You see, poor Felix had lost his girl. She had never known Felix existed. He was too scared to introduce himself. But her wedding announcement in the paper had crushed him.

As fortune would have it, the reverse side of the wedding announcement held a curious bit for those with an overabundance of cowardice. It was an opinion piece about a Southern town, with one particularly intriguing line for a man like Felix.

“If one is unwilling or unable to take one’s own life, all one need do is take a stroll down a Memphis street after dark.”

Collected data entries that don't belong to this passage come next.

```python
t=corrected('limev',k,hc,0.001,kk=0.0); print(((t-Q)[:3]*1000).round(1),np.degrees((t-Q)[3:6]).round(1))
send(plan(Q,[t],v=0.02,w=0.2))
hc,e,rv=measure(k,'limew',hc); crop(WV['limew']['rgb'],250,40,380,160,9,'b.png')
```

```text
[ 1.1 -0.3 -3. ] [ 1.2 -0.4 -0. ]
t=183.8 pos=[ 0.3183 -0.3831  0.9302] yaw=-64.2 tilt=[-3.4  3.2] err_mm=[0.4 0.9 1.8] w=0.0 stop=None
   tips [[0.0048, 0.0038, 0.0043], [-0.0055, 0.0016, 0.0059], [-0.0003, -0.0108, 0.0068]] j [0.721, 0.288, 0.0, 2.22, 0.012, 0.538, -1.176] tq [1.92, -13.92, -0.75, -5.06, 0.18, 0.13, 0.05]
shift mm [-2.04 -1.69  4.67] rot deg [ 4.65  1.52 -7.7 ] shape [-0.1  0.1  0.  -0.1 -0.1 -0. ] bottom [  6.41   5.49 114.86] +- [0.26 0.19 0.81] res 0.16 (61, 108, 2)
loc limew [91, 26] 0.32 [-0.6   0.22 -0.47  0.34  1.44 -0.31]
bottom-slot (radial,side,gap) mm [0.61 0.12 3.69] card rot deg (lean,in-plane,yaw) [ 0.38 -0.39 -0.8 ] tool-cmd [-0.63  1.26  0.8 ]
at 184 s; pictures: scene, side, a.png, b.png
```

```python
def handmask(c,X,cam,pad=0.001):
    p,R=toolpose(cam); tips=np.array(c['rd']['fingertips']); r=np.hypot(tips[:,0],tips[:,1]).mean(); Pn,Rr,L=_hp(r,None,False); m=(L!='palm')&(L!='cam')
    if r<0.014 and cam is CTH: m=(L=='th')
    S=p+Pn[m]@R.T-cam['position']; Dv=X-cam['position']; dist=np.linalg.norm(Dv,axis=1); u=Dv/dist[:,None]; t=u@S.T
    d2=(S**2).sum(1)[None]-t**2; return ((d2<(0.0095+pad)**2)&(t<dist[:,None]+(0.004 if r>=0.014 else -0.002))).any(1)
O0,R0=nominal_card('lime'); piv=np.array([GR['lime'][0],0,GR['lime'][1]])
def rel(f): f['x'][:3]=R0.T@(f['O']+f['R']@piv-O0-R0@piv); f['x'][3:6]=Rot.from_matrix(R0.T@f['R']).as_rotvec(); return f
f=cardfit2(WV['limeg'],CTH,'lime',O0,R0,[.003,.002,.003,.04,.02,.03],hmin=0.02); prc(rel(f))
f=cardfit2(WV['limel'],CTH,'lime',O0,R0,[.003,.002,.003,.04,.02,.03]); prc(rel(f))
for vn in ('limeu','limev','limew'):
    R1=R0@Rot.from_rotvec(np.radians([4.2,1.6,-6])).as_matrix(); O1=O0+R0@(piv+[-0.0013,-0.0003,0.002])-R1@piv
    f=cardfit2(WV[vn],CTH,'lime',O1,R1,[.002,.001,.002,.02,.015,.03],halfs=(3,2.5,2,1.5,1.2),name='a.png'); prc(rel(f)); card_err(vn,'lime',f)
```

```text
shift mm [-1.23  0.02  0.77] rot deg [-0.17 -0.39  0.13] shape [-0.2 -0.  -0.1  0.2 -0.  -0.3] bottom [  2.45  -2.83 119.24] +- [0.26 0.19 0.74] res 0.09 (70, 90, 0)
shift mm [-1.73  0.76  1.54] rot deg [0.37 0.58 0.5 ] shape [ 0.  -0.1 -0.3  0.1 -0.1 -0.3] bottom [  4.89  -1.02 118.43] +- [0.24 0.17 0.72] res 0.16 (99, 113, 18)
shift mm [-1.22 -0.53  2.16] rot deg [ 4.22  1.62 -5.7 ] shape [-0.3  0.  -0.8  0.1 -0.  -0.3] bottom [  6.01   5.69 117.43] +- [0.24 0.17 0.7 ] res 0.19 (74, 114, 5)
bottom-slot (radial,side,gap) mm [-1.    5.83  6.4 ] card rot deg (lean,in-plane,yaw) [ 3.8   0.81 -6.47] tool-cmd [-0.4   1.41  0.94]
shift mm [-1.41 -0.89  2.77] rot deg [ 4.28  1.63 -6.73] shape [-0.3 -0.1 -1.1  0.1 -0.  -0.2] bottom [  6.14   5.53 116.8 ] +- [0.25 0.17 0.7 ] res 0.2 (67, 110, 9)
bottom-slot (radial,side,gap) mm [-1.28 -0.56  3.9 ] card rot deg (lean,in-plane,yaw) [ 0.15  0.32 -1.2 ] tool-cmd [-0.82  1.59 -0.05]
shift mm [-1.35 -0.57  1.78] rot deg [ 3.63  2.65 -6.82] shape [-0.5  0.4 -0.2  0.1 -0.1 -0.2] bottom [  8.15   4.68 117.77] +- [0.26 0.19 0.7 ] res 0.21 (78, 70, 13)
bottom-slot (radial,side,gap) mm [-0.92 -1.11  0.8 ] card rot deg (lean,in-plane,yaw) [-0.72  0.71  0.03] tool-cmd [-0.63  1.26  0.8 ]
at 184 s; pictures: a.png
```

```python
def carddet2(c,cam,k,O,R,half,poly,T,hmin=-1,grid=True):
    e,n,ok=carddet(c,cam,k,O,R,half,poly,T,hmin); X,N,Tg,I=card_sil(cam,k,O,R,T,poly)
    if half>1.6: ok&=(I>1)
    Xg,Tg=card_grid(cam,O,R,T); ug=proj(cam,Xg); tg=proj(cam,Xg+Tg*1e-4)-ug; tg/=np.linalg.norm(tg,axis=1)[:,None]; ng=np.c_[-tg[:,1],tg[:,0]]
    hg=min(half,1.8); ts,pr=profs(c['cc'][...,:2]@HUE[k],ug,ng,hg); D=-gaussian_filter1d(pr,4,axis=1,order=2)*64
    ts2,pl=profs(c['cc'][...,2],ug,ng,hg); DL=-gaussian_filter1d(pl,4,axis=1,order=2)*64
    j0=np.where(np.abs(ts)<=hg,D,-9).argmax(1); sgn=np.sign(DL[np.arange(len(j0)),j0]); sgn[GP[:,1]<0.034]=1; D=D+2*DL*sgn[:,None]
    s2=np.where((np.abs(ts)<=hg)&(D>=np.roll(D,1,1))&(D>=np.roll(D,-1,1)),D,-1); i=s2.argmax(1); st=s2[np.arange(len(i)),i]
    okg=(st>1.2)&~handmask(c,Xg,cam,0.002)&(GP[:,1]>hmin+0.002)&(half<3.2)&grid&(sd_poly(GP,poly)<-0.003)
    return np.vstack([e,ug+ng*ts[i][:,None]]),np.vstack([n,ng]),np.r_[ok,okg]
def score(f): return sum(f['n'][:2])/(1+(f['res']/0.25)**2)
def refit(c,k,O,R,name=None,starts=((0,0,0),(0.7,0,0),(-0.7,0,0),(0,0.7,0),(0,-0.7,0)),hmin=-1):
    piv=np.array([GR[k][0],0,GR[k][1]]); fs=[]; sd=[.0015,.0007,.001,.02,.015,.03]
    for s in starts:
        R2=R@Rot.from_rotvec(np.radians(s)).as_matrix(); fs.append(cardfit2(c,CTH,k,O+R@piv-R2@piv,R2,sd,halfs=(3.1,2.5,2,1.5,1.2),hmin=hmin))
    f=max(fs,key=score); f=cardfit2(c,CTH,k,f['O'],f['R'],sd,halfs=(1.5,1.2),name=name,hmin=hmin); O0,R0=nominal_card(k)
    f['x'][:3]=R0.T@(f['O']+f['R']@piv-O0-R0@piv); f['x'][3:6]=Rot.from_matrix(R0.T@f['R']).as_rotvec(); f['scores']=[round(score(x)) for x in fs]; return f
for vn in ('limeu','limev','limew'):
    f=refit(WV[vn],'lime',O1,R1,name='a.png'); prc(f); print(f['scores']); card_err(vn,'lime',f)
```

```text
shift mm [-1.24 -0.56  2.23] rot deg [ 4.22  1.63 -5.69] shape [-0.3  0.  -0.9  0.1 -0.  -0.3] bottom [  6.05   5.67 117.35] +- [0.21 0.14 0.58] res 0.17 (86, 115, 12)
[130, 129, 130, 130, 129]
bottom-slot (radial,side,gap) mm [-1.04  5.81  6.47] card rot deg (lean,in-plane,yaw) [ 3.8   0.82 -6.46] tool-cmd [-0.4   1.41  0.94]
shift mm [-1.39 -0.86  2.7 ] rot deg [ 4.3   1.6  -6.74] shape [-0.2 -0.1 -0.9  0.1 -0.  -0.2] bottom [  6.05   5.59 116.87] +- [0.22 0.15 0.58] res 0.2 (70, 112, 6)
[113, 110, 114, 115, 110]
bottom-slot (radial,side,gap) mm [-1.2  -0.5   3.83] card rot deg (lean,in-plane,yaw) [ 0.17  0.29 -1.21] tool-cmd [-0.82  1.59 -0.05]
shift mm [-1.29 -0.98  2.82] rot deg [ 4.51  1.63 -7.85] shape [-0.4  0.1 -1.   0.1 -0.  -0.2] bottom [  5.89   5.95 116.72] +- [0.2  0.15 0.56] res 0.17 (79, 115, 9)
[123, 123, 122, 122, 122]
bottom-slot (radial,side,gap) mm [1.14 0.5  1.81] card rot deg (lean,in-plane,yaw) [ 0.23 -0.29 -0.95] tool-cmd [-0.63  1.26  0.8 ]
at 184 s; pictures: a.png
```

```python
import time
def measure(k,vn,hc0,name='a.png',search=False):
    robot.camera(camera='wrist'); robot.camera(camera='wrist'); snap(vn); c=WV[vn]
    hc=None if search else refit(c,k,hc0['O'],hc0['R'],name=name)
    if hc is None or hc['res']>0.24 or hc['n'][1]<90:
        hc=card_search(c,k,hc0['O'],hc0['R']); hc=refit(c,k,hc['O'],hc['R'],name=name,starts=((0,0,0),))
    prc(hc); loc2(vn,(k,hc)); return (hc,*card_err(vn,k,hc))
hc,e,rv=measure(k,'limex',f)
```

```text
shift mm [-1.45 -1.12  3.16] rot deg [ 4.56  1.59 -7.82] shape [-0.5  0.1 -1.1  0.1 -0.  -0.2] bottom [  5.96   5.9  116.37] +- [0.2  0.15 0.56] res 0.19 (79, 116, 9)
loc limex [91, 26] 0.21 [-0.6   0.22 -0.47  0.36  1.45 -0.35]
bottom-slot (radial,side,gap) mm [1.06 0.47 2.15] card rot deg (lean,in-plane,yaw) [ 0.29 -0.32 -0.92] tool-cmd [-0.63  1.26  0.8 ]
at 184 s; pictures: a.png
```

Which is why he found himself in a dank Memphis bar, clutching the wedding announcement in his left hand and a glass of bitter liquid courage in his right.

And Felix planned to take that walk.

After last call, once he was drunk enough.

Memphis Note
The quotation in this story is my bad paraphrasing from memory of an actual article you can find about Memphis in the Pink Palace. The article is from the late 1880s, and shows that even a century and a half ago, Memphis wasn’t a place for the timid.